To run a notification server based on the example branch:

1. Clone the example-notification-server-go repo.

2. Complete the steps in Local Setup.

3. Get the FCM project ID and FCM credentials you created earlier and run:

     YOURFCMJSON=`cat YOURFIREBASEADMINFROMSTEP4.json` 

   dev/run \                                                                     
   --xmtp-listener-tls \
   --xmtp-listener \
   --api \
   -x "production.xmtp.network:5556" \
   -d "postgres://postgres:xmtp@localhost:25432/postgres?sslmode=disable" \
   --fcm-enabled \
   --fcm-credentials-json=$YOURFCMJSON \
   --fcm-project-id="YOURFCMPROJECTID"

4. You should now be able to see push notifications coming across the local network.

1. Checkout the push-notifications-example branch

2. Add your google-services.json file to the example/android/app folder if you haven't already done it as a part of the FCM project creation process.

3. Uncomment apply plugin: 'com.google.gms.google-services' in the example app's build.gradle file.

4. Uncomment classpath('com.google.gms:google-services:4.3.15') in the top level of the example app's build.gradle file.

5. Sync the gradle project.

6. Replace YOUR_SERVER_ADDRESS in the PullController.ts file. If you're using the example notification server, it should be something like YOURIPADDRESS:8080 since the Android emulator takes over localhost.

7. Change the example app's environment to production in both places in AuthView.tsx.

8. Replace YOUR_FIREBASE_SENDER_ID in the PullController.ts with your sender ID from Firebase.

Because xmtp-react-native is in active development, you should expect breaking revisions that might require you to adopt the latest SDK release to enable your app to continue working as expected.

XMTP communicates about breaking revisions in the XMTP Discord community, providing as much advance notice as possible. Additionally, breaking revisions in an xmtp-react-native release are described on the Releases page.

Older versions of the SDK will eventually be deprecated, which means:

1. The network will not support and eventually actively reject connections from clients using deprecated versions.
2. Bugs will not be fixed in deprecated versions.

Following table shows the deprecation schedule.

Issues and PRs are welcome in accordance with our contribution guidelines.

XMTP provides both production and dev network environments to support the development phases of your project.

The production and dev networks are completely separate and not interchangeable. For example, for a given blockchain account address, its XMTP identity on dev network is completely distinct from its XMTP identity on the production network, as are the messages associated with these identities. In addition, XMTP identities and messages created on the dev network can't be accessed from or moved to the production network, and vice versa.

Important When you create a client, it connects to the XMTP dev environment by default. To learn how to use the env parameter to set your client's network environment, see Configure the client.

The env parameter accepts one of three valid values: dev, production, or local. Here are some best practices for when to use each environment:

• dev: Use to have a client communicate with the dev network. As a best practice, set env to dev while developing and testing your app. Follow this best practice to isolate test messages to dev inboxes.
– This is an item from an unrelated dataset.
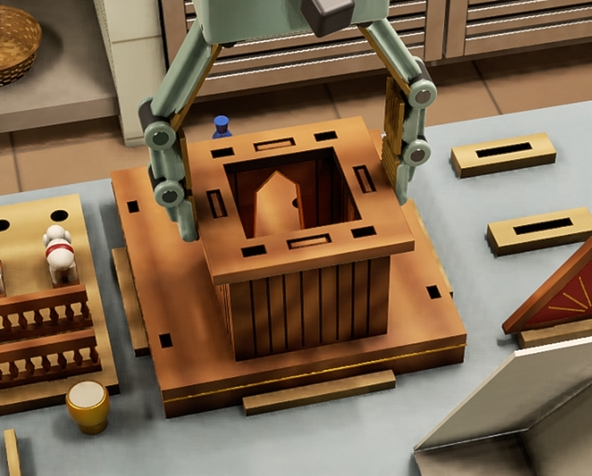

• production: Use to have a client communicate with the production network. As a best practice, set env to production when your app is serving real users. Follow this best practice to isolate messages between real-world users to production inboxes.

• local: Use to have a client communicate with an XMTP node you are running locally. For example, an XMTP node developer can set env to local to generate client traffic to test a node running locally.

The production network is configured to store messages indefinitely. XMTP may occasionally delete messages and keys from the dev network, and will provide advance notice in the XMTP Discord community.